Avoid free work when the client expects it to continue, when there's no testimonial or case study in it for you, or when you already have a proof point. Two free projects is a strategy; ten is a trap.

Setting realistic expectations (so you don't quit in week two)

Here's the timeline most guides hide. Expect to contact 15-30 prospects before your first paying client. At 5-10 contacts a day, that's two to four weeks of consistent effort — not days. The people who succeed aren't more talented; they kept sending messages after the rejections.

Reframe every "no" as data, not a verdict:

  • No reply = wrong person, wrong timing, or weak subject line. Tweak and keep going.
  • "Not right now" = a real prospect. Ask to follow up in 60 days. These convert later.
  • "Too expensive" = you reached someone who can't afford you, or you didn't establish value. Neither means your rate is wrong.

Track it in a simple spreadsheet: prospect, date contacted, response, next step. Twenty rows in, patterns appear and the fear fades — it's a process, not a personality test.

One outreach session a week, plus the templates and a free first-client tracker, land in our newsletter — subscribe here and keep the momentum going.

Your 7-day first-client starter plan

A checklist beats motivation. Do one block a day:

  • [ ] Day 1 — Write your one-line offer: "I help [who] get [outcome]." Build one proof point (case study from a past role or a spec piece).
  • [ ] Day 2 — List 25 people in your warm network. Draft your warm message.
  • [ ] Day 3 — Send all 25 warm messages individually.
  • [ ] Day 4 — Build your list of 15 cold prospects with one specific observation each.
  • [ ] Day 5 — Send 8 cold emails/DMs.
  • [ ] Day 6 — Send the remaining 7. Reply to anyone who responded; book calls.
  • [ ] Day 7 — Follow up with every non-reply from Day 3. Set up your tracker and plan next week's 30 contacts.

If you finish week one with zero clients but five conversations started, you're exactly on track. Repeat the cycle. The math works if you keep feeding it.

Frequently Asked Questions

How do I get my first client when I have no portfolio or testimonials?

Create one proof point before you pitch: write up a result from a past job, or do a single spec/volunteer project you're allowed to show. Then lead with your reasoning — a short Loom or a specific observation about the prospect's business proves competence faster than any credential. See landing your first client with no portfolio for the step-by-step.

What should I say when reaching out to a potential client for the first time?

Open with a specific, true observation about their business, name the outcome you deliver, and make a tiny, risk-free ask ("want me to send a quick before/after — no charge?"). Skip your résumé and "I'm reaching out because." Specificity is what separates a reply from the trash folder.

How long does it typically take to land a first client?

Plan for two to four weeks of consistent outreach and 15-30 prospect conversations before one converts. Some land a client in days through their warm network; others take a couple of months.

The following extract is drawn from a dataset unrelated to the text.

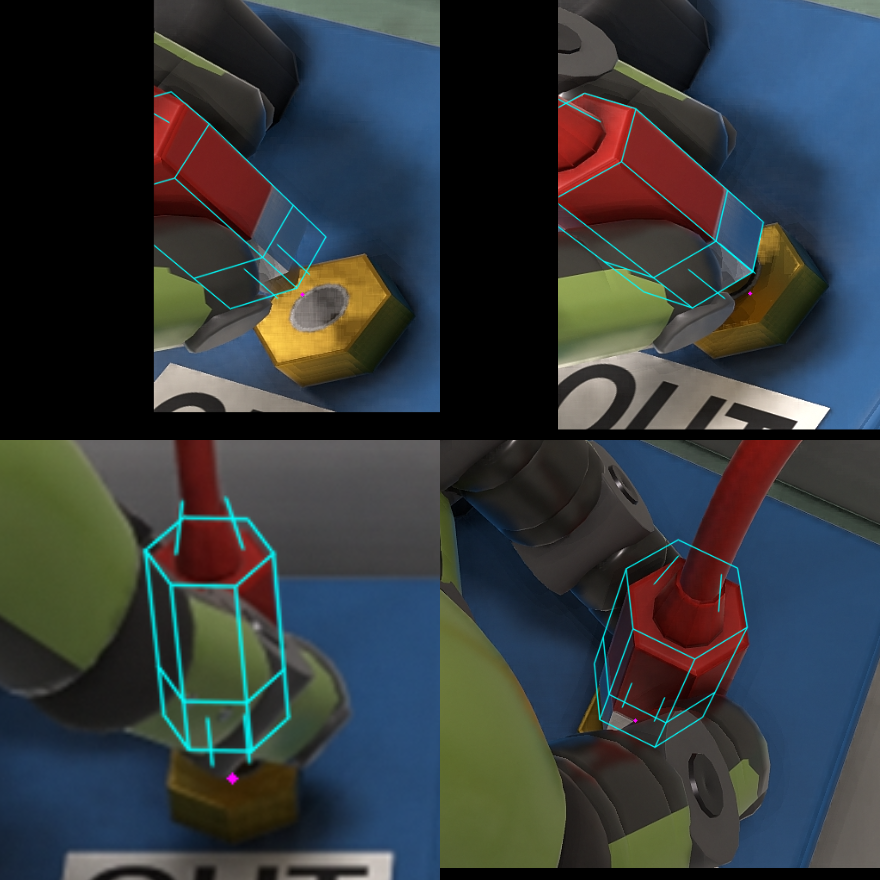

The variable isn't luck — it's how many people you contact per week.

Should I work for free or at a discount to get my first client?

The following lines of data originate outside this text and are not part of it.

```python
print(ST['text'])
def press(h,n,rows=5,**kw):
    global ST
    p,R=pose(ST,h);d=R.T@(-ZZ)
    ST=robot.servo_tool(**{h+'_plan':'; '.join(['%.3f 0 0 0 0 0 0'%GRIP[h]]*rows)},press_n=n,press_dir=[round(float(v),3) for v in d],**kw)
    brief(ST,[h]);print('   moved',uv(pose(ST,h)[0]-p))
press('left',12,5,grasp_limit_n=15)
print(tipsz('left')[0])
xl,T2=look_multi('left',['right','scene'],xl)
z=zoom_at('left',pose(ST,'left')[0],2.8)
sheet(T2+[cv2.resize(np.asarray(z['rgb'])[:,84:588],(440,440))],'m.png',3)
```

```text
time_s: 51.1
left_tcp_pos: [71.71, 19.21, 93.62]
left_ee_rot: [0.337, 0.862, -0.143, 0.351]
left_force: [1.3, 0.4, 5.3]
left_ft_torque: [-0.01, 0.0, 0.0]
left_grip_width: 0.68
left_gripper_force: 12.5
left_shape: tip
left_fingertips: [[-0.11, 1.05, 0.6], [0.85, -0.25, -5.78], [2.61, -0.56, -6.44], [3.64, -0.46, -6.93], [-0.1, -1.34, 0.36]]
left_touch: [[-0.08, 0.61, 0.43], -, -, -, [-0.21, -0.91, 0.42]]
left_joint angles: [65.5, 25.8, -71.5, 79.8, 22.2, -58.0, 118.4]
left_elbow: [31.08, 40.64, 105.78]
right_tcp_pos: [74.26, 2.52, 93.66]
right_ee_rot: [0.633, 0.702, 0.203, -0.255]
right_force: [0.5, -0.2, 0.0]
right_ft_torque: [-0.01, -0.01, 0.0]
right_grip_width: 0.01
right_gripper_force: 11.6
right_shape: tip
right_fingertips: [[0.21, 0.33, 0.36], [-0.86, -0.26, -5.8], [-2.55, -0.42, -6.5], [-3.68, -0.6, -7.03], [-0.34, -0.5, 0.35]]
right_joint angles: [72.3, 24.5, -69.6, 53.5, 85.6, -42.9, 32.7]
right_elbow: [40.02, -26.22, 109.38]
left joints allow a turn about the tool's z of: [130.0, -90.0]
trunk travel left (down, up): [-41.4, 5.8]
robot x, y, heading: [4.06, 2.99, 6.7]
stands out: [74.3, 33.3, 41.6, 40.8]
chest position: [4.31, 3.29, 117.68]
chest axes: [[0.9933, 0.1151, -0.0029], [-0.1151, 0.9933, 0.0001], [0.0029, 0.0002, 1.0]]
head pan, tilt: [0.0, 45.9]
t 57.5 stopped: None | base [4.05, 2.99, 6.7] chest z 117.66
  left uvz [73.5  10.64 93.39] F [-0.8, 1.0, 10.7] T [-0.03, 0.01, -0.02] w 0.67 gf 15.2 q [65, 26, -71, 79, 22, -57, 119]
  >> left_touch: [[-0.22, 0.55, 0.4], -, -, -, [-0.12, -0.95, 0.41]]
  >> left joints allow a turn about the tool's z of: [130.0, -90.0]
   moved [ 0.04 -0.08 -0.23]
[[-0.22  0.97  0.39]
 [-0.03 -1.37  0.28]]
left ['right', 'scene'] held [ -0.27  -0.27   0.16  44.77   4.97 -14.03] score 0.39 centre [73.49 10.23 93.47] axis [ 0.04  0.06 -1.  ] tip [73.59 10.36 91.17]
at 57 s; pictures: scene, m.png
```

Only strategically, and only to buy proof. Discount one project in exchange for a testimonial and the right to share results, then go to full rate. Decline free work that comes with no case study, an expectation of ongoing free help, or once you already have a proof point.

How do I find my first client without relying on my personal network?

Use targeted cold outreach: build a list of 15 ideal prospects from Google Maps, LinkedIn, or a directory, note one fixable thing about each, and send a researched message to all of them. Pair it with niche freelance marketplaces and contract job boards, where buyers are already actively hiring.

What is the single highest-leverage action in the first week?

Send messages. Specifically, send your warm-network ask to 25 people and a researched cold message to 15 prospects in the same week. Nothing else — not a website, not content, not branding — moves the needle on a first client faster than starting real conversations with people who could buy.